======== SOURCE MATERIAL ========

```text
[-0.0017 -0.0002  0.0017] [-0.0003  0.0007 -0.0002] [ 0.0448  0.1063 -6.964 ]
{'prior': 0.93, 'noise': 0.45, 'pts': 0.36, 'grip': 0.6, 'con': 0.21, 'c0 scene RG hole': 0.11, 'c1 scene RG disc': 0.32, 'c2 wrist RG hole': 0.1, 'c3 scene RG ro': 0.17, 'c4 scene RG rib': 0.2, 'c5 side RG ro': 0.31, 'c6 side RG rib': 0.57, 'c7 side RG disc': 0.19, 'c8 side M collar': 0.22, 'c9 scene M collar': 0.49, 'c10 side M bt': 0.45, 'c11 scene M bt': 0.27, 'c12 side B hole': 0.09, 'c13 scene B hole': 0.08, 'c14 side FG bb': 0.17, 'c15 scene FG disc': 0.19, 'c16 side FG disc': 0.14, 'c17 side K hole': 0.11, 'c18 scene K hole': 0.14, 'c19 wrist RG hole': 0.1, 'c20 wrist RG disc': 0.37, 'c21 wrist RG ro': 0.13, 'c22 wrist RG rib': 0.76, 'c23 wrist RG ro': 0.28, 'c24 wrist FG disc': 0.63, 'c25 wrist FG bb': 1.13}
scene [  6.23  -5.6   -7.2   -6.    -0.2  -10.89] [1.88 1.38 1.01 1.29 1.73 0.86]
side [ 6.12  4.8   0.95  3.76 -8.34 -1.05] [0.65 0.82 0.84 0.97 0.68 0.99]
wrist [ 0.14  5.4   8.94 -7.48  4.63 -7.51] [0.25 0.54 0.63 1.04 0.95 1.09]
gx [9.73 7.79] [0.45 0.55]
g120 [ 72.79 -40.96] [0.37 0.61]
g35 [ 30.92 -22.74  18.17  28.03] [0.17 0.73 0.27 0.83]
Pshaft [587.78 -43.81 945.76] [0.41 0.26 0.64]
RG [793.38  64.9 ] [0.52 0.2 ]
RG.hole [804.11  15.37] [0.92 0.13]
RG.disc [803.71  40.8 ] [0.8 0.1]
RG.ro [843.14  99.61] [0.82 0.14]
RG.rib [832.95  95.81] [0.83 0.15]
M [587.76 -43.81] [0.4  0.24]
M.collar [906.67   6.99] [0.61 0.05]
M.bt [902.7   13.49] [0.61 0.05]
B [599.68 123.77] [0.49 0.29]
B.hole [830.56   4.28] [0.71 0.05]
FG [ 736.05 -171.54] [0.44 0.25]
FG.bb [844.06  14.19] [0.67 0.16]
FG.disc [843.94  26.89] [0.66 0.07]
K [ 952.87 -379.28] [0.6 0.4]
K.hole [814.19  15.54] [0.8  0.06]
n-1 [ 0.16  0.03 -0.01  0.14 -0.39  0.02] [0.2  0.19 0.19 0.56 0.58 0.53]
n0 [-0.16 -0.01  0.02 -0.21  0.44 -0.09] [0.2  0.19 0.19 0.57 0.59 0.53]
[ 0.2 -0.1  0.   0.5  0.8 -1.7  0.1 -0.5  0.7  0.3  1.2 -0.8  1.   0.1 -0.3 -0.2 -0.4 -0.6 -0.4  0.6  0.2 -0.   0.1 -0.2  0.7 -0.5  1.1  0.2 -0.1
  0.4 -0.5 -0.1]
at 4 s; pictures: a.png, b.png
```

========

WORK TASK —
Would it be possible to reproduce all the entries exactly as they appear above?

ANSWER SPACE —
```text
[-0.0017 -0.0002  0.0017] [-0.0003  0.0007 -0.0002] [ 0.0448  0.1063 -6.964 ]
{'prior': 0.93, 'noise': 0.45, 'pts': 0.36, 'grip': 0.6, 'con': 0.21, 'c0 scene RG hole': 0.11, 'c1 scene RG disc': 0.32, 'c2 wrist RG hole': 0.1, 'c3 scene RG ro': 0.17, 'c4 scene RG rib': 0.2, 'c5 side RG ro': 0.31, 'c6 side RG rib': 0.57, 'c7 side RG disc': 0.19, 'c8 side M collar': 0.22, 'c9 scene M collar': 0.49, 'c10 side M bt': 0.45, 'c11 scene M bt': 0.27, 'c12 side B hole': 0.09, 'c13 scene B hole': 0.08, 'c14 side FG bb': 0.17, 'c15 scene FG disc': 0.19, 'c16 side FG disc': 0.14, 'c17 side K hole': 0.11, 'c18 scene K hole': 0.14, 'c19 wrist RG hole': 0.1, 'c20 wrist RG disc': 0.37, 'c21 wrist RG ro': 0.13, 'c22 wrist RG rib': 0.76, 'c23 wrist RG ro': 0.28, 'c24 wrist FG disc': 0.63, 'c25 wrist FG bb': 1.13}
scene [  6.23  -5.6   -7.2   -6.    -0.2  -10.89] [1.88 1.38 1.01 1.29 1.73 0.86]
side [ 6.12  4.8   0.95  3.76 -8.34 -1.05] [0.65 0.82 0.84 0.97 0.68 0.99]
wrist [ 0.14  5.4   8.94 -7.48  4.63 -7.51] [0.25 0.54 0.63 1.04 0.95 1.09]
gx [9.73 7.79] [0.45 0.55]
g120 [ 72.79 -40.96] [0.37 0.61]
g35 [ 30.92 -22.74  18.17  28.03] [0.17 0.73 0.27 0.83]
Pshaft [587.78 -43.81 945.76] [0.41 0.26 0.64]
RG [793.38  64.9 ] [0.52 0.2 ]
RG.hole [804.11  15.37] [0.92 0.13]
RG.disc [803.71  40.8 ] [0.8 0.1]
RG.ro [843.14  99.61] [0.82 0.14]
RG.rib [832.95  95.81] [0.83 0.15]
M [587.76 -43.81] [0.4  0.24]
M.collar [906.67   6.99] [0.61 0.05]
M.bt [902.7   13.49] [0.61 0.05]
B [599.68 123.77] [0.49 0.29]
B.hole [830.56   4.28] [0.71 0.05]
FG [ 736.05 -171.54] [0.44 0.25]
FG.bb [844.06  14.19] [0.67 0.16]
FG.disc [843.94  26.89] [0.66 0.07]
K [ 952.87 -379.28] [0.6 0.4]
K.hole [814.19  15.54] [0.8  0.06]
n-1 [ 0.16  0.03 -0.01  0.14 -0.39  0.02] [0.2  0.19 0.19 0.56 0.58 0.53]
n0 [-0.16 -0.01  0.02 -0.21  0.44 -0.09] [0.2  0.19 0.19 0.57 0.59 0.53]
[ 0.2 -0.1  0.   0.5  0.8 -1.7  0.1 -0.5  0.7  0.3  1.2 -0.8  1.   0.1 -0.3 -0.2 -0.4 -0.6 -0.4  0.6  0.2 -0.   0.1 -0.2  0.7 -0.5  1.1  0.2 -0.1
  0.4 -0.5 -0.1]
at 4 s; pictures: a.png, b.png
```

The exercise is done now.